The most important thing now is to talk to those around you. You will all have different needs and ideas about how time and space should be divided up. You need to:
· Be clear about what the essentials are
· Work out what is achievable
· Think about the things you can compromise on – not give in, but compromise. Compromise means each of you getting some of what you want.

The essentials are not what you would like, they are what you need. If you are working from home then a flat work space and access to a phone or computer and quiet time might be essential, however if you also have children at home then that might not be achievable for the whole day. Talk through what is achievable. It might be that work has to be done at different times if that’s possible. An hour before the kids get up, a couple of hours when they are doing schooling at home, an hour whist they exercise outside. It’s all a matter of deciding what’s essential and how that is going to be achieved and not necessarily in the way it was done before. Be flexible, and be creative with time and space.
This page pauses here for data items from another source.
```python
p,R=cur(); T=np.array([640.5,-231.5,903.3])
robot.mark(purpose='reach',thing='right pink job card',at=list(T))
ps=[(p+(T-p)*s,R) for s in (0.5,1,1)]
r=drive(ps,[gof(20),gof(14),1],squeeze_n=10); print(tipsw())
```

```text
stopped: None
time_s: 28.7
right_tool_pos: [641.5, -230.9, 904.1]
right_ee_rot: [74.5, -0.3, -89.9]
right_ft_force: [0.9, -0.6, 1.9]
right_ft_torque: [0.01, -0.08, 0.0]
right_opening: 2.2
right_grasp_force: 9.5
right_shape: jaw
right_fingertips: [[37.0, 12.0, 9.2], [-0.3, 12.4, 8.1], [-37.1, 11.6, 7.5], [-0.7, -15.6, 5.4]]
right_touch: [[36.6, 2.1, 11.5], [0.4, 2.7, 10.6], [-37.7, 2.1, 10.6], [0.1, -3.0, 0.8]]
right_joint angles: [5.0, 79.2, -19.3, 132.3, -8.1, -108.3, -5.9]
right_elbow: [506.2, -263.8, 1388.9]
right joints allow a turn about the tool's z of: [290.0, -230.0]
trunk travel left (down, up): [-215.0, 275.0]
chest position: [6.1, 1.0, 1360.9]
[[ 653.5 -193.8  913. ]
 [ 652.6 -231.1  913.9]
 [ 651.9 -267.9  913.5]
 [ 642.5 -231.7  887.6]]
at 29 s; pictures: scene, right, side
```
You will not be able to just continue in the way things were before, there has to be change and compromise. The changes have happened for all of us so we all need to look at how we do things differently. Change does not have to mean something bad or difficult, it can also mean that we have the opportunity to bring things into our lives that we have wanted, like spending more time with the children, doing more in the garden, taking up new interests. The internet offers opportunities to explore and expand ourselves whilst still being at home. Being restricted to our homes does not mean we cannot travel and develop new friends or new interests. We just have to think about how we do that differently.

The current situation will change and the most important thing to hold on to whilst we go through these stressful and strange times is that we need to breathe, smile and laugh. Laughter can relieve tension and helps us to feel good about ourselves.